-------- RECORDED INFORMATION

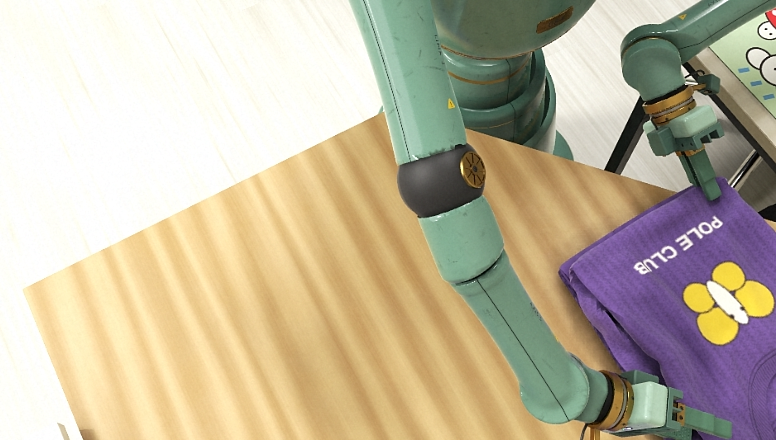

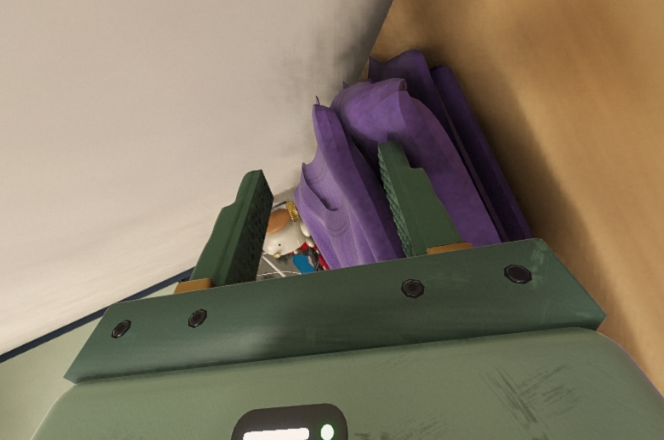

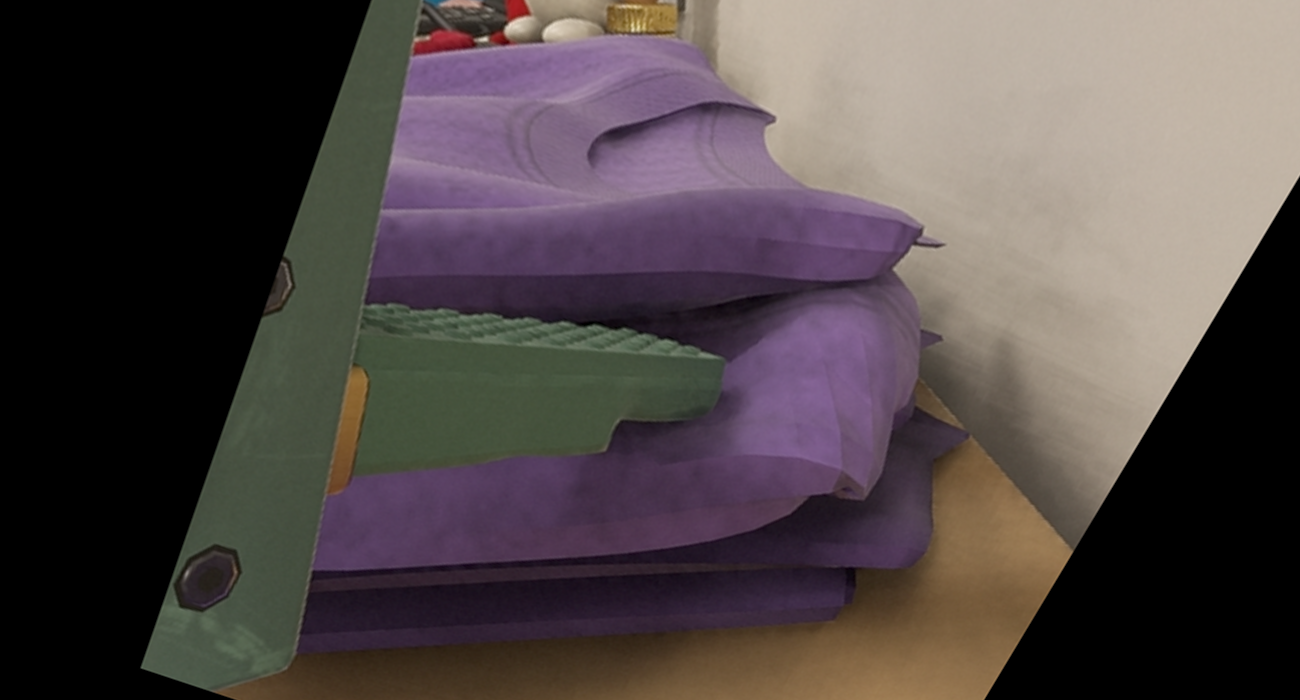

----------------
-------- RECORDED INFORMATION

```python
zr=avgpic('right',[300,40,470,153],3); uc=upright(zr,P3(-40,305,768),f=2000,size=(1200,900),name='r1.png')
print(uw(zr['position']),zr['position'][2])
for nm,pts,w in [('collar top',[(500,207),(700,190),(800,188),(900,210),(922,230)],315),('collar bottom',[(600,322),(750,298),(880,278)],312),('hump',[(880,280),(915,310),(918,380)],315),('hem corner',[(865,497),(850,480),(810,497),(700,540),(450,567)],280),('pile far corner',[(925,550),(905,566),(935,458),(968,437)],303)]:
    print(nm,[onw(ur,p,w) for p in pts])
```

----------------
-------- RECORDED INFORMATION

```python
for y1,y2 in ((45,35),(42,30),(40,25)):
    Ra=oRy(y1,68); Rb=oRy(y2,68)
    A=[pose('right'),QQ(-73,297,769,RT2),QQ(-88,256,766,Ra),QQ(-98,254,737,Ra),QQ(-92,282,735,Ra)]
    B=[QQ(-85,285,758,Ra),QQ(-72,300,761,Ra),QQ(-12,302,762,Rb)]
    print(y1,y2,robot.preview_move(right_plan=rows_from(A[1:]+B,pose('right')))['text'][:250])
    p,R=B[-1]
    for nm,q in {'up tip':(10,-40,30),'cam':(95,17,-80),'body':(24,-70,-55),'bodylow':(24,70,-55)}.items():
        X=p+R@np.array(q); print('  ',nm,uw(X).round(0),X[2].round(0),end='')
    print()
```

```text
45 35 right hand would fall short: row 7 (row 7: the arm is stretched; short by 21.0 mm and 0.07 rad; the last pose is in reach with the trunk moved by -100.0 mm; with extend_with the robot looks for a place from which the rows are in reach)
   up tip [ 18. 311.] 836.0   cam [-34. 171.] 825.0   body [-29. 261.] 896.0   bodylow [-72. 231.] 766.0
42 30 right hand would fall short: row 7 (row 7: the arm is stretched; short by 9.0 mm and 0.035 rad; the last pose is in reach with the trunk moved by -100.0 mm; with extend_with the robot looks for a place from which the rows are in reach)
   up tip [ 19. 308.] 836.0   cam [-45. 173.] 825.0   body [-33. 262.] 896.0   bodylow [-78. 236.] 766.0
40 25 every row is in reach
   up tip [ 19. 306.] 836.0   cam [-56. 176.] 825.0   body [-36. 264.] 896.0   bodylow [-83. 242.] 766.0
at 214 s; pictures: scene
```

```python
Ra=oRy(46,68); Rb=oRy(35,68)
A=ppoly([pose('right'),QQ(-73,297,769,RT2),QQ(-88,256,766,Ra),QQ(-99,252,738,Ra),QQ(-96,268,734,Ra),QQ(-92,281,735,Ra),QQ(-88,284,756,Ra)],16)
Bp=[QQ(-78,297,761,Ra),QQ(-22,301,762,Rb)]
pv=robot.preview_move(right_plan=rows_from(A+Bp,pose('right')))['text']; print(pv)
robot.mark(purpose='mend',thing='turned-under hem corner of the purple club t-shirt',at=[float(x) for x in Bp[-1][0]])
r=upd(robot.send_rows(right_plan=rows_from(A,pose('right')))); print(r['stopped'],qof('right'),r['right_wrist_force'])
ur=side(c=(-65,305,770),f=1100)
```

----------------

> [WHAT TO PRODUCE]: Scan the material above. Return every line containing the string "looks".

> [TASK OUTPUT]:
45 35 right hand would fall short: row 7 (row 7: the arm is stretched; short by 21.0 mm and 0.07 rad; the last pose is in reach with the trunk moved by -100.0 mm; with extend_with the robot looks for a place from which the rows are in reach)
42 30 right hand would fall short: row 7 (row 7: the arm is stretched; short by 9.0 mm and 0.035 rad; the last pose is in reach with the trunk moved by -100.0 mm; with extend_with the robot looks for a place from which the rows are in reach)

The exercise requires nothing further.